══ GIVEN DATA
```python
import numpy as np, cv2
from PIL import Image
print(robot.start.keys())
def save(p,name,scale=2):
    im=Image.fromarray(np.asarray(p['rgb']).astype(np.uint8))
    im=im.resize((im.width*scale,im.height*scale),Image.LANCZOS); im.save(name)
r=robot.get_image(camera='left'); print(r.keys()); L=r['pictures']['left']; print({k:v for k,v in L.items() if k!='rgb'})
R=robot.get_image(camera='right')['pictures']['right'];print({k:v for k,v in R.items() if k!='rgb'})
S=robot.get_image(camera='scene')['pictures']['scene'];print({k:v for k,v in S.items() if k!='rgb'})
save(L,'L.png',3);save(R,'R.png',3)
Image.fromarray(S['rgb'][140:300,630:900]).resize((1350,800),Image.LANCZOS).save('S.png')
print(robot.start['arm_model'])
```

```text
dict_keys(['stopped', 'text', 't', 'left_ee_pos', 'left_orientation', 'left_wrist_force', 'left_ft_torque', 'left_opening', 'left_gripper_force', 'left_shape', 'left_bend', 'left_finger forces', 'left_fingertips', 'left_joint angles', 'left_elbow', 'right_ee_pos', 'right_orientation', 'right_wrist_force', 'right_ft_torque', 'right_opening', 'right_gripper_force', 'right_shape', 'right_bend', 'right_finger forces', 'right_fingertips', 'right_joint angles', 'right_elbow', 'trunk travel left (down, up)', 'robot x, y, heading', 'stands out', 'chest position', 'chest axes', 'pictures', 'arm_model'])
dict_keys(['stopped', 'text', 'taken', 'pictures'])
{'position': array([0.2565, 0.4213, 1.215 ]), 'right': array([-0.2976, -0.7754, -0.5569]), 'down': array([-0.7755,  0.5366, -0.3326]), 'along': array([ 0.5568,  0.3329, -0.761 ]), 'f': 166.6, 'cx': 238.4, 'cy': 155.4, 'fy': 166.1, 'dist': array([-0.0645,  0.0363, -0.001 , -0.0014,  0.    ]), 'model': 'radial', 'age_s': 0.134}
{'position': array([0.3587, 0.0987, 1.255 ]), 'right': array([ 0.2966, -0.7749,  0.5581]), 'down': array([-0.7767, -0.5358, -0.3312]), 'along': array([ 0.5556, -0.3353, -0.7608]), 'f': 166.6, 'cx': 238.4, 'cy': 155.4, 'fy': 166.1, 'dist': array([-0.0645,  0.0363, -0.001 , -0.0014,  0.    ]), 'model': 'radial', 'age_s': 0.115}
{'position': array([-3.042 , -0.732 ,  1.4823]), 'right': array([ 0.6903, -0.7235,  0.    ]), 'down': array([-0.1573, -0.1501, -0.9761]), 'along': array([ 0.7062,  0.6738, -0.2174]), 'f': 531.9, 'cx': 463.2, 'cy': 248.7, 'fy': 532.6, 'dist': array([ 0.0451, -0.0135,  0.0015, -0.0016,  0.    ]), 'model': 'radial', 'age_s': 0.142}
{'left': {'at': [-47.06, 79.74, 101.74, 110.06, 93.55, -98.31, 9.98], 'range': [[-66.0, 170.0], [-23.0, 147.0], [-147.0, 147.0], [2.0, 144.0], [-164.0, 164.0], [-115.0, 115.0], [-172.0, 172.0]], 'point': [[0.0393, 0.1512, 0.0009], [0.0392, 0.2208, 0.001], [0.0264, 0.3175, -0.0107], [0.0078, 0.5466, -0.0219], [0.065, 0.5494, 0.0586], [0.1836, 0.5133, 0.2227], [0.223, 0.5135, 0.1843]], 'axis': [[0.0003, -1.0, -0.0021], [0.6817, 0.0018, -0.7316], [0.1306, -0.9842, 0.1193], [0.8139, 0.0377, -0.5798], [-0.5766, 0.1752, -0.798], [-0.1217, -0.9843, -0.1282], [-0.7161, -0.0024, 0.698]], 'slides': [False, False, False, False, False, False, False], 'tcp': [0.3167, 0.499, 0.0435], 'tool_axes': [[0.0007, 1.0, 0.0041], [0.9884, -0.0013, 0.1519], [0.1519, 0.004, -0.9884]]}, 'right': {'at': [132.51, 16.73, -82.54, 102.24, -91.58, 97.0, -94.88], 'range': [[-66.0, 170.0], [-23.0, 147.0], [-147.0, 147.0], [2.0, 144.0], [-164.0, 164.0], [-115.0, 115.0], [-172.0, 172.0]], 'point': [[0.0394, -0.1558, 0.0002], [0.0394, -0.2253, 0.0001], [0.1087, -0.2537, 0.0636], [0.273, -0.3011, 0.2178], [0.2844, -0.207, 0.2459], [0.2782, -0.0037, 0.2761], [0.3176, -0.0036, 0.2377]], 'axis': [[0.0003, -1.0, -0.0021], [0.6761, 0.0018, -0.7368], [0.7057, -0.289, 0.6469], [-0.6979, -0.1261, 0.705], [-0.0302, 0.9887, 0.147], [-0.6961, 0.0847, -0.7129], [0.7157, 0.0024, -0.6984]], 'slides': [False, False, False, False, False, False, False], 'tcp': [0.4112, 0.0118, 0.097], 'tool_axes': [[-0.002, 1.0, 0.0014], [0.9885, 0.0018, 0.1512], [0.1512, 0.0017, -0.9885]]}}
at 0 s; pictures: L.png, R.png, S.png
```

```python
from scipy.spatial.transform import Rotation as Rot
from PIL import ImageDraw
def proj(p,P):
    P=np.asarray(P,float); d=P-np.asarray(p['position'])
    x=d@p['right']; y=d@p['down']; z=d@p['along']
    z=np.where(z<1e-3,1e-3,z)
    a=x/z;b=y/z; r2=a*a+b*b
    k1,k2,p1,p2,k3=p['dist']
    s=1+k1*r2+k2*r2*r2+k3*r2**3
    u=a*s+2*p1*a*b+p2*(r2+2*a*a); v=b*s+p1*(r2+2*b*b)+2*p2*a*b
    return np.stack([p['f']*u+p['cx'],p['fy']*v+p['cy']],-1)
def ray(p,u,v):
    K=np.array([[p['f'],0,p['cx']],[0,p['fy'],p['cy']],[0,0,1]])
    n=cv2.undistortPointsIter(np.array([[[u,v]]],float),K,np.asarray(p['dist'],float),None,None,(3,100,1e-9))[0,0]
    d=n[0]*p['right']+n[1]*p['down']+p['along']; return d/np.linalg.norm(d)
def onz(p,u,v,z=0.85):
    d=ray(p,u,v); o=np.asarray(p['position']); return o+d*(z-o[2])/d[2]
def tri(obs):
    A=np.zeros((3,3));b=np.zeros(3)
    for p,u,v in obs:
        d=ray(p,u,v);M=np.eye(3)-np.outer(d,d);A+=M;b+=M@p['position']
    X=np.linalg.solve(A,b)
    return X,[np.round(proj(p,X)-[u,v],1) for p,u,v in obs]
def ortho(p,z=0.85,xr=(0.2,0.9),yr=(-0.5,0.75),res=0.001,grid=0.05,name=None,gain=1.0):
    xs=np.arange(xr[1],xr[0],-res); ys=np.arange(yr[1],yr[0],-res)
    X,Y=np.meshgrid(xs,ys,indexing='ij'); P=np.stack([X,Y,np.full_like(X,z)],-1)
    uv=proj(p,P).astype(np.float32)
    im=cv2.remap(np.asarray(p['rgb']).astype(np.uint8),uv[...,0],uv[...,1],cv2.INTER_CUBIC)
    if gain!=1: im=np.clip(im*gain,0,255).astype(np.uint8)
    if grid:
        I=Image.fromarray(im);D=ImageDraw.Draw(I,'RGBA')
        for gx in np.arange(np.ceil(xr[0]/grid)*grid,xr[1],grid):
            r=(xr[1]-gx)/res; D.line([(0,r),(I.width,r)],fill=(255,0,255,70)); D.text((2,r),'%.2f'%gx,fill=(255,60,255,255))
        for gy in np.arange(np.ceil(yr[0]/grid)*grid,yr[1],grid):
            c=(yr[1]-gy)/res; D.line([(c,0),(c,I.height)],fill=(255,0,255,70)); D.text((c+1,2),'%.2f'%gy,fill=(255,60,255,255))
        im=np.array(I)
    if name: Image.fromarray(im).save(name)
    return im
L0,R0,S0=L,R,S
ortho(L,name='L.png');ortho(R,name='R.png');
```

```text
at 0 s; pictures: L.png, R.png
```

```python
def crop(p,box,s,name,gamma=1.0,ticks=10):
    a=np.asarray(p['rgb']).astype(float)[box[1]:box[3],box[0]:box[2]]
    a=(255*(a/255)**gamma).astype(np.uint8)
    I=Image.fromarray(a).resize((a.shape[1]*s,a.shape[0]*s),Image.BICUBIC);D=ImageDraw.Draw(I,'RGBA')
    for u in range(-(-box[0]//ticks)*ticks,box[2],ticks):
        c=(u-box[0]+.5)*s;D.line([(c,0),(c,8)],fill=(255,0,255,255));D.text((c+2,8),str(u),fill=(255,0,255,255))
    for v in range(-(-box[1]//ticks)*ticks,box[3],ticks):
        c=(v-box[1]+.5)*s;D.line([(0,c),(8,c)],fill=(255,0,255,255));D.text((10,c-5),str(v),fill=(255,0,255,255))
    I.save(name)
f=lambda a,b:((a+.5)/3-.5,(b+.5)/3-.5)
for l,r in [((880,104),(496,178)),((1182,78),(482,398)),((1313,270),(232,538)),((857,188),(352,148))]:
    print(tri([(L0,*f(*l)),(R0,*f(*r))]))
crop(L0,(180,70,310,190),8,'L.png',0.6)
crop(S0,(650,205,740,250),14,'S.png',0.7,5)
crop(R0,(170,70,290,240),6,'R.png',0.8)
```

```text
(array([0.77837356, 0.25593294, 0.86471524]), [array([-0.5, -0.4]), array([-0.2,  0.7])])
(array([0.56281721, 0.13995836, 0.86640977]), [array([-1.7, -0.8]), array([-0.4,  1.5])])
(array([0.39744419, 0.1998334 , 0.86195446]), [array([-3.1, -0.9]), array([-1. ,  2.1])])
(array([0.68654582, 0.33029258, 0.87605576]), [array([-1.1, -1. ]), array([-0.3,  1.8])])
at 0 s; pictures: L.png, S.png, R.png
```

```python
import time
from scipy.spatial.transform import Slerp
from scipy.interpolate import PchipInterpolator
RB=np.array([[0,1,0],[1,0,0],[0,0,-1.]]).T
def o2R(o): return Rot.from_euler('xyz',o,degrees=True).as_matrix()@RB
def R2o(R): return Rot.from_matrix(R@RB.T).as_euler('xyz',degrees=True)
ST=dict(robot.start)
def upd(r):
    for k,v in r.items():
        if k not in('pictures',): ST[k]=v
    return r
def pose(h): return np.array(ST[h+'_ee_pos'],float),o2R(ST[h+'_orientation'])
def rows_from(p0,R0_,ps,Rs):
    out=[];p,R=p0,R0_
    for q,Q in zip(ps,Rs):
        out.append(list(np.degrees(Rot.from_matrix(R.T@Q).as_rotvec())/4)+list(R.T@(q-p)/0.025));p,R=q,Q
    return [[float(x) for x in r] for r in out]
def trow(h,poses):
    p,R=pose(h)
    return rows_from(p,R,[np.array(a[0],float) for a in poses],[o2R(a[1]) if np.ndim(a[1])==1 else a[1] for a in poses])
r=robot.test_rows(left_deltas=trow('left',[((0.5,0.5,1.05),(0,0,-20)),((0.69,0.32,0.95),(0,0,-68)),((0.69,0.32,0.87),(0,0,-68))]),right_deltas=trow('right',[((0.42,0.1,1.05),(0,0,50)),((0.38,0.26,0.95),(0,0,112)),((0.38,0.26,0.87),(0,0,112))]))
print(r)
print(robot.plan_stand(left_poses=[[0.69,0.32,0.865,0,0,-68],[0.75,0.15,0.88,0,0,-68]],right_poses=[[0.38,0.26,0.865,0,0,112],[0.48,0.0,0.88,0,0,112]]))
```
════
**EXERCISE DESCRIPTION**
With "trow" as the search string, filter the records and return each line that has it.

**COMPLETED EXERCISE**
def trow(h,poses):
r=robot.test_rows(left_deltas=trow('left',[((0.5,0.5,1.05),(0,0,-20)),((0.69,0.32,0.95),(0,0,-68)),((0.69,0.32,0.87),(0,0,-68))]),right_deltas=trow('right',[((0.42,0.1,1.05),(0,0,50)),((0.38,0.26,0.95),(0,0,112)),((0.38,0.26,0.87),(0,0,112))]))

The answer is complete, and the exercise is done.